VORBEREITUNG FÜR TÄNZERINNEN

Moondance Kleidung

Bluse, Rock und Poncho

Die Kleidung besteht aus drei Teilen, einem Rock, einer langen Bluse und einem Überwurf (Poncho), die alle aus weißem Stoff bestehen sollen, vorzugsweise aus Baumwolle oder einem anderen Naturmaterial.
Die Kleidung trägt das Symbol des „Mondtanzes Atlachinolli Meztli“ auf der Vorderseite des Überwurfs, welches man direkt vor Ort beim Eintreffen an der Reception ausgehändigt bekommt.
Der Rock, die Bluse, wie auch der Überwurf (Poncho) haben je einen blauen und einen roten Streifen längsseitig am unteren Ende der Kleidungsteile (siehe Bilder). Diese werden von dir als Tänzerin im Vorhinein selbst aufgenäht. Das rote Band steht für das Feuer und das blaue Band für das Wasser. Zusammen treffen sie sich und steigen als heilender Dampf auf, wie der Name 'Atlachinolli Meztli'! Es macht keinen Unterschied, welche Farbe zuerst kommt, es ist aber wichtig, beide Farbbänder zu haben! Sie können gerade oder in Schlangenbewegung oder Mustern aufgenäht werden, von Hand oder Maschine, wie du möchstest. Auch die Breite ist die überlassen. Es ist wichtig, dass die Tänzerinnen diese Bänder an ihrer weißen Zeremonienkleidung angenäht haben, bevor sie auf dem Land ankommen!
Die Kleidung soll der Tänzerin gefallen, bequem und respektvoll sein. Es ist eine ritueller Rahmen, daher bitte keine kurzen Röcke oder engen Oberteile. Auch kann es sein, wenn es kalt ist, dass du warme Kleider UNTER diese Teile anziehen möchtest, so ist es gut, wenn sie genug lose sind.
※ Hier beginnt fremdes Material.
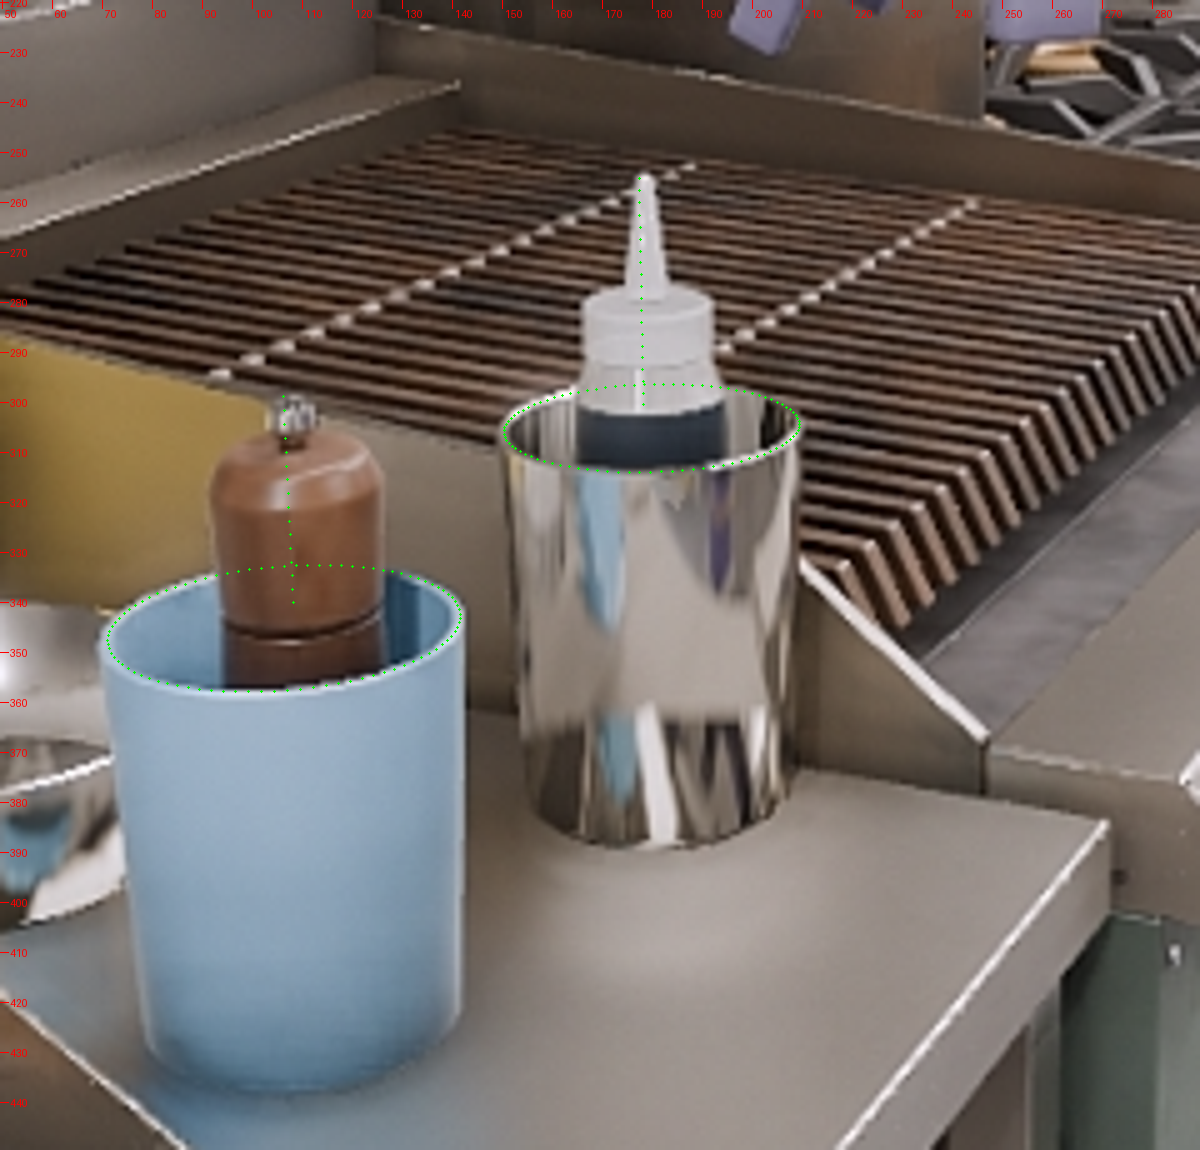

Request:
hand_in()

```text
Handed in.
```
Schmuckstücke bzw. Accessoires

- ein Kopfband, das zu Beginn des Tanzes überreicht wird
- eine Krone aus Salbei und Blumen
Es kann ein Tuch (Gürtel) um die Taille getragen werden, Coyoles (Knöchelrasseln) für die Füße, Rasseln, Eulenfedern oder Federn von Nachtvögeln sind willkommen.
Denk daran, dass es im österreichischen Sommer nachts kalt werden kann. Bitte bereite dich entsprechend vor und nimm genügend warme weisse Sachen mit, z.B. weißer Schal, Mütze, Handschuhe, Pullover, Thermounterwäsche, Stulpen etc. Andere Ausrüstungsgegenstände werden in der Liste MITBRINGEN erwähnt.

"Im Kreis sind wir alle gleich. Wenn du im Kreis bist, ist niemand vor dir. Keiner ist hinter dir. Keiner ist über dir. Niemand ist unter dir. Der heilige Zirkel ist dazu da, Einheit zu schaffen."

Dave  Chief Oglala Lakota

Gebete

Die Tänzerinnen bestärken und behaupten sich durch ihre Gebeten, welche aus kleinen quadratischen Stoffteilen (Naturmaterialien!) bestehen, die mit Tabak, Kräutern und/oder heilenden Elementen für die Frau, gefüllt werden.
Die Gebete sollten bereits vor dem Tanz von den Tänzerinnen vorbereitet werden, mit ihren persönlichen Intentionen. Es wird empfohlen, dabei einen Rückblick bzw. eine Zusammenfassung unserer Geschichte, Emotionen und Erfahrungen zu visualisieren. All das soll dann metaphorisch in die kleinen Säckchen gehen.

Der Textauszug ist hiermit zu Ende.